I am mentally preparing myself. I am trying to physically prepare myself. I am already making changes to my home.
(Let me explain the home changes first) I live in a very small part of a very small town. This means that the one neighbor I have is not only close-minded, but fully in support of the Christian right without ever stepping foot in a church. So, to that end I have decided to alter our landscape a bit. I am, at this moment, having a privacy fence installed separating our properties. They are also dodgy neighbors, so a fence is called for in any circumstance. The privacy part means I don’t have to wear gender neutral or men’s clothes while I do yard work, which is a bonus! Also, I have a little girl who likes to sunbathe and she felt weird last summer with the neighbors sitting on their porch watching her.
The Physical preparation is that I am working out and eating healthy. I am trying to not only lose weight I needed to lose regardless; I am trying to feel better. I have a treadmill and I am starting to use my yoga mat for actual yoga. My son, Martin, is in very good shape so I am hopeful that he will give me pointers and encouragement. And yes, I want to look good in the clothes I will be wearing.

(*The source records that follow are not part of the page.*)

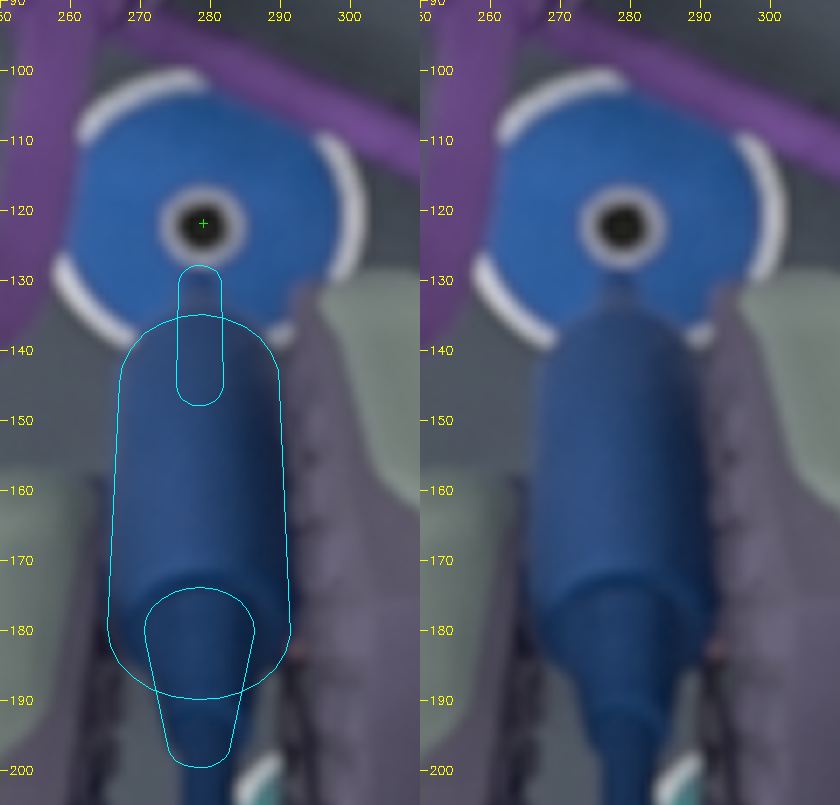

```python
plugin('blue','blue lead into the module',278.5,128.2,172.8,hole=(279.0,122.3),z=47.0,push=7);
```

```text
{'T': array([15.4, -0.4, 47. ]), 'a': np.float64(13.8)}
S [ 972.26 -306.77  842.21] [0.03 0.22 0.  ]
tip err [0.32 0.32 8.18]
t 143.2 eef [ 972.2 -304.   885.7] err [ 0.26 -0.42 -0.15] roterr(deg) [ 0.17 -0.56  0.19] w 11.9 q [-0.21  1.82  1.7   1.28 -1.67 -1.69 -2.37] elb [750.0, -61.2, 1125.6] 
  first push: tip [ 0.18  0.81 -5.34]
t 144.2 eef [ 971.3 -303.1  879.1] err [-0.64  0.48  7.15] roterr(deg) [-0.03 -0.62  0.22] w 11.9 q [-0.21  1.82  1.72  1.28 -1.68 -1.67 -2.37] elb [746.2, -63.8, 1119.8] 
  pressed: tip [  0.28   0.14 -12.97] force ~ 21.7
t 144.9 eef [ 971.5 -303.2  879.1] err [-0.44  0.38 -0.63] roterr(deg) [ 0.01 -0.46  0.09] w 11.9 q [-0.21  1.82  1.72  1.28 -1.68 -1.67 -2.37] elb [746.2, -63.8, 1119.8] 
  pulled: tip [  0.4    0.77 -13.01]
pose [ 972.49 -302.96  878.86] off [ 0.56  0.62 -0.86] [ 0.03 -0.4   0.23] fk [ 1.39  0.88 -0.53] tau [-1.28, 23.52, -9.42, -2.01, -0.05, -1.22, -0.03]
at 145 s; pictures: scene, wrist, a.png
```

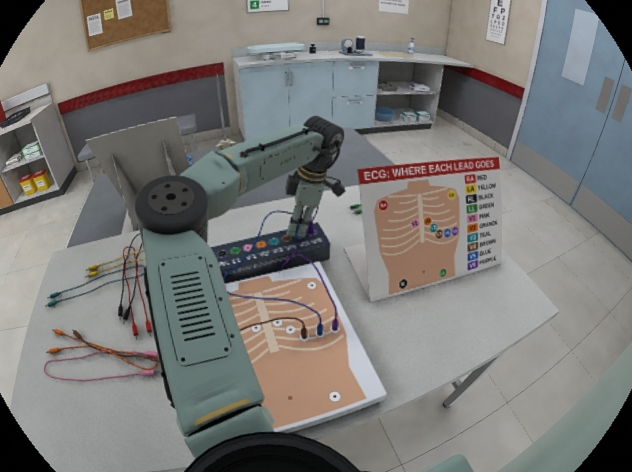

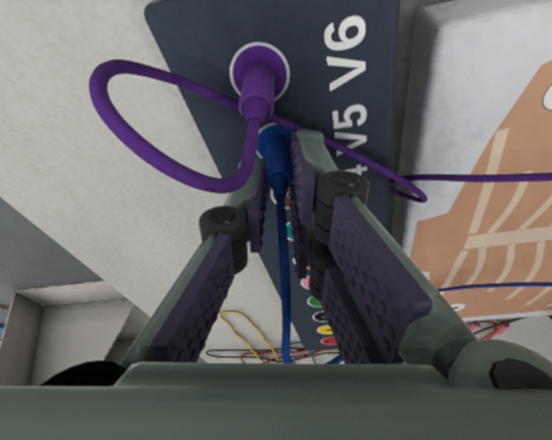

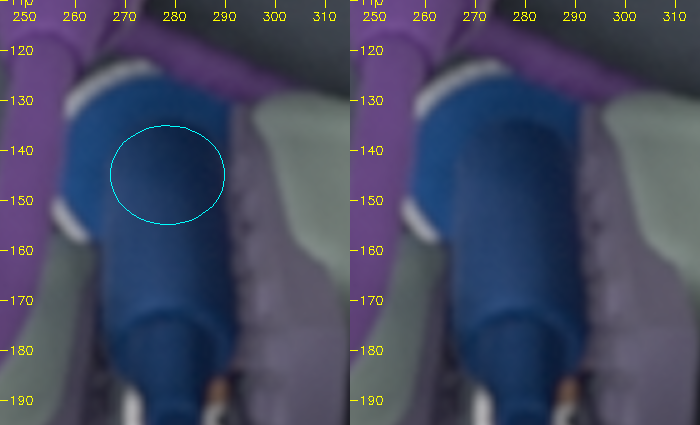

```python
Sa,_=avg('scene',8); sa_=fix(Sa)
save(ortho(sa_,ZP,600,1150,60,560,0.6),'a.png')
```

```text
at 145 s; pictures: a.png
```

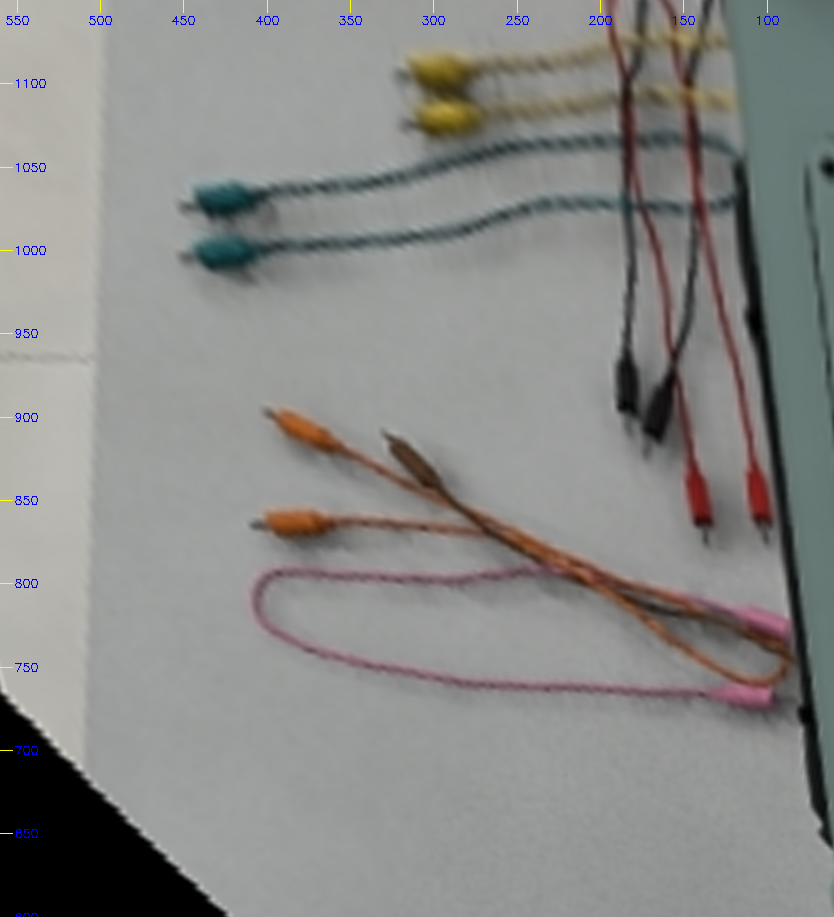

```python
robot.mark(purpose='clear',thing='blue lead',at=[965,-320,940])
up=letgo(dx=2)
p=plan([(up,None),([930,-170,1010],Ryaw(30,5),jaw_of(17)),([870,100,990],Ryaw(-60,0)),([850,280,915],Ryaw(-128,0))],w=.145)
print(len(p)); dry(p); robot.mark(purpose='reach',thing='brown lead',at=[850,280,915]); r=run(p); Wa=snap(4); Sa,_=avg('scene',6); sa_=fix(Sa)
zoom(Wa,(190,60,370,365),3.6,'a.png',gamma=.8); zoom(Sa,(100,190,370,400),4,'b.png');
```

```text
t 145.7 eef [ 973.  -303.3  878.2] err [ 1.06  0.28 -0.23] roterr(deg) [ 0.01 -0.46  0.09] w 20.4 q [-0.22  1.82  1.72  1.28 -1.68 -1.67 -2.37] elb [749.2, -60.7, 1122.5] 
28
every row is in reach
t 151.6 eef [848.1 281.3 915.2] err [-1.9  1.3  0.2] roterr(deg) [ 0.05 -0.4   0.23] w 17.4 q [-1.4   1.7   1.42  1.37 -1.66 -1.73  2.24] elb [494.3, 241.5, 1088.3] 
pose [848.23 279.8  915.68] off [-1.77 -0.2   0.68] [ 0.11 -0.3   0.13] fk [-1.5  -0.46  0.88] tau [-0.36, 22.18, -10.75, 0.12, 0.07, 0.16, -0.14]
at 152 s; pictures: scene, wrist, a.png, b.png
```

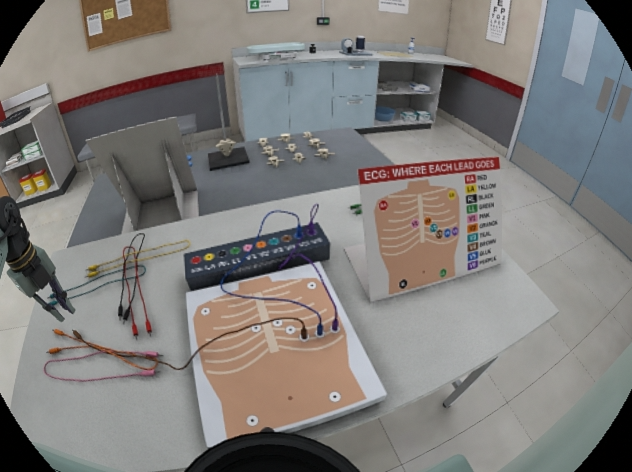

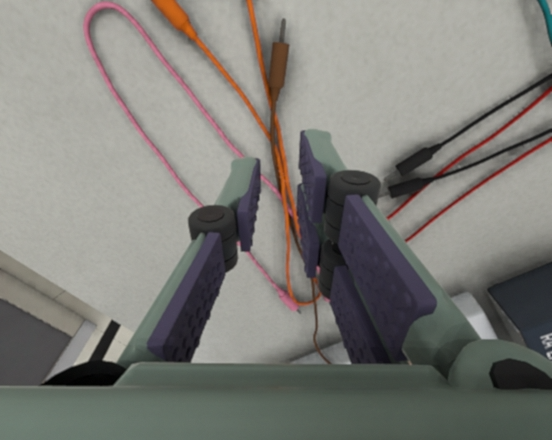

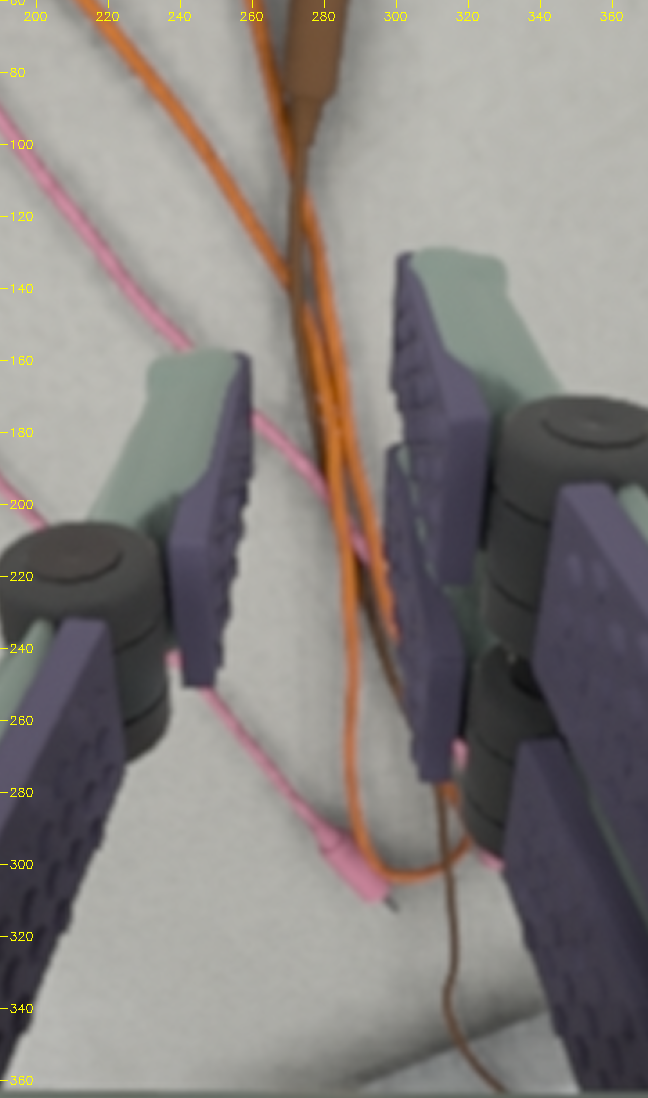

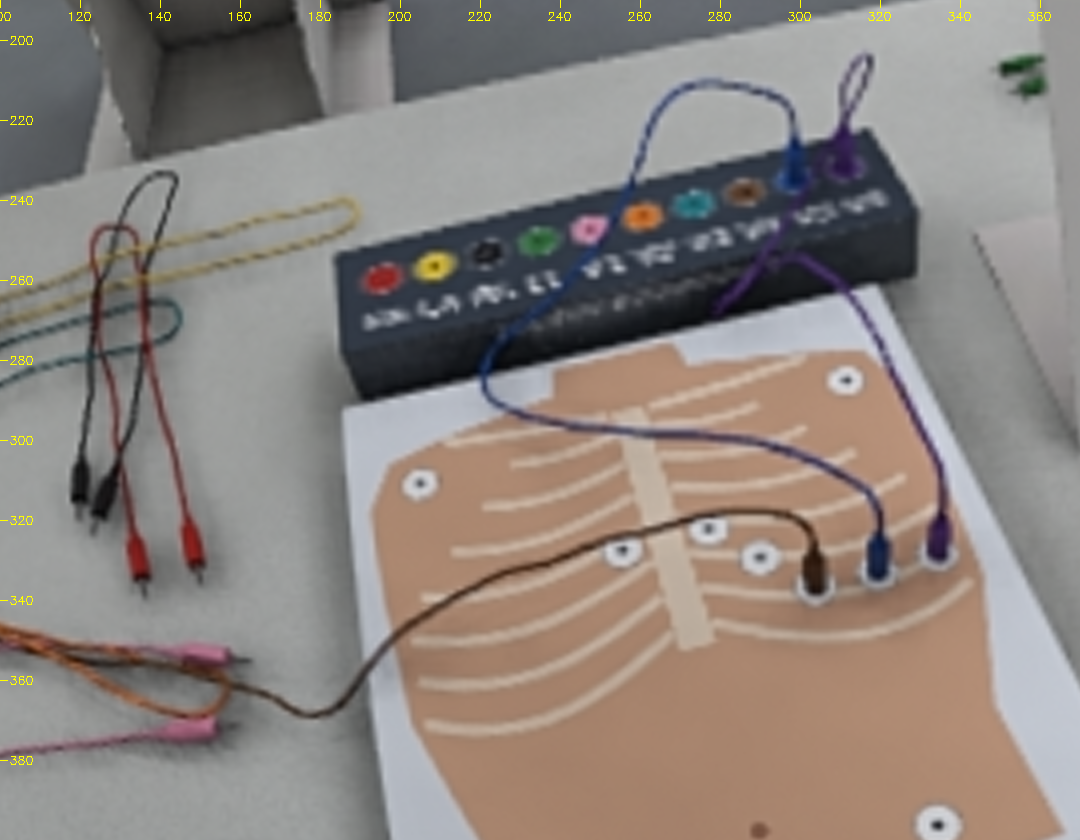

I grew up in a small town in Missouri. I had very little opportunity to be who I actually was. I had moments, wearing my little sisters’ clothes, or wearing my stepmothers’ clothes. I would be able to spend an hour or so feeling feminine, before having to take them off and put the boys’ clothes I was allowed to wear back on. I was attracted to girls, but also to a few boys. I was a girl in a boy’s body; it was all very confusing for me. So if I didn’t understand it, how could anyone else? How could I exist in a small town like that? Yet here I am again, in another small town. Now I have the ravages of testosterone to live down, which will never go away. I am going to get clocked, no matter what I do or the surgeries I have done. I don’t have the personality to pull off being the eccentric transgender, I don’t have the grace to be the lady above it all. It’s going to be tough and mostly not fun, but I will get to be a version of me, that is better than nothing at all.
I’m actually more worried about what all this is doing to my wife. She supports me, but in a “whatever you feel you need to do” kind of way. I don’t expect her to be excited, I’m not sure what I expect. She likes drag queens and gay men, she thinks they are awesome. I feel as if it would have been better for her if I had just been a gay man, more easily accepted. Again this is just the feeling I have and it’s entirely possible that I am completely wrong in this assumption. Since I have come out to her, our sex life has been going down to a slow crawl. Of course it’s never been a frenzy pace. I feel like she isn’t attracted to me, that despite her assertions that she is bi-sexual it doesn’t extend to transgender. We are certainly having a lot less sex. Though she didn’t seem to mind sex while I was wearing a nightgown, it wasn’t planned, one of those early morning, delicious slow sex things, and I wear a nightgown most nights. I don’t know, she could be stressed, tired or tired and stressed etc.
Ok so jumping past that, I had something peculiar happen the other day. I was looking at some porn on Reddit, yes porn, I like looking at women to see body types and breasts I would like. Yes I also look at cocks, that isn’t for research, just for fun. Anyway, I am looking at porn, in the very early morning, wearing a tight pair of panties in place of a gaff. Well I reached down and to my surprise, I had ejaculated. I wasn’t hard at all, my penis was retracted into me, which I prefer to tucking, as it feels more comfortable. It was very odd, I have no problems getting erect. In fact it’s damn annoying how often I get hard. Makes it very uncomfortable when I am tucked. So now I have shared too much, right? Well it would be nice to know how or why this happened in this way. I’m not worried, I’m actually kind of glad. I felt like I was aroused without my penis really being a factor, more of an emotional orgasm.
I want to start HRT, I have to do something, even if I have to travel out of town to meet with a therapist. Things have to change, very soon.